Question

Over the past several years, the owner of a boutique on Aspen Avenue has observed a pattern in the amount of revenue for the store. The revenue reaches a maximum of about $54,000 in May and a minimum of about $20,000 in November. Suppose the months are numbered 1 through 12, and write a function of the form f(x)=Asin(B[x−C])+D that models the boutique's revenue during the year, where x corresponds to the month.

A) f(x)=17,000sin( π/6 [x−5])+37,000
B) f(x)=17,000sin( π/6 [x−4])+37,000
C) f(x)=17,000sin( π/6 [x−3])+37,000
D) f(x)=17,000sin( π/6 [x−2])+37,000

Answer 1

The function that models the boutique's revenue during the year is f(x) = 17,000sin(pi/6[x-4]) + 37,000.

Step-by-step explanation:

The function that models the boutique's revenue during the year is:

f(x) = 17,000sin(π/6[x-4]) + 37,000

To determine this, we observe that the revenue reaches a maximum of $54,000 in May and a minimum of $20,000 in November.
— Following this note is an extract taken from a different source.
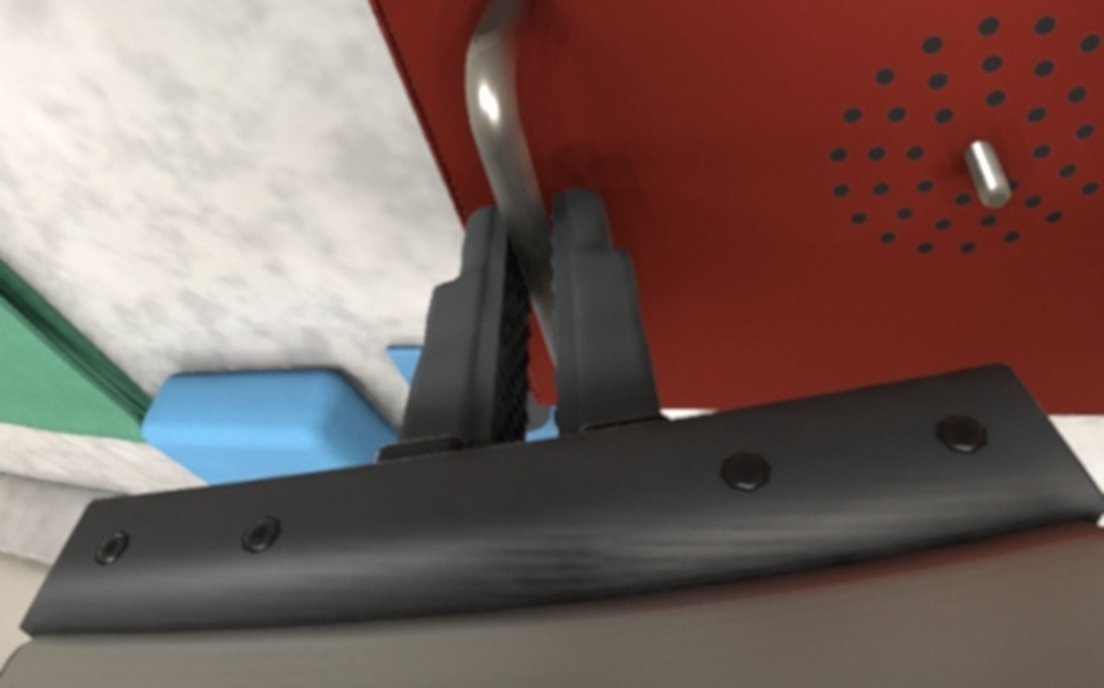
The maximum value occurs in month 5, so the value of C is 5. The maximum revenue value is $54,000, so the value of D is 54,000. The amplitude of the function, A, can be determined by finding the difference between the maximum and minimum values, which is (54,000 - 20,000) = 34,000. Finally, the period, determined by B, can be found by dividing the number of months in a year (12) by the number of cycles between the maximum and minimum values (1). Therefore, B = 12/1 = 12. Substituting these values into the given equation gives us the final function that models the boutique's revenue.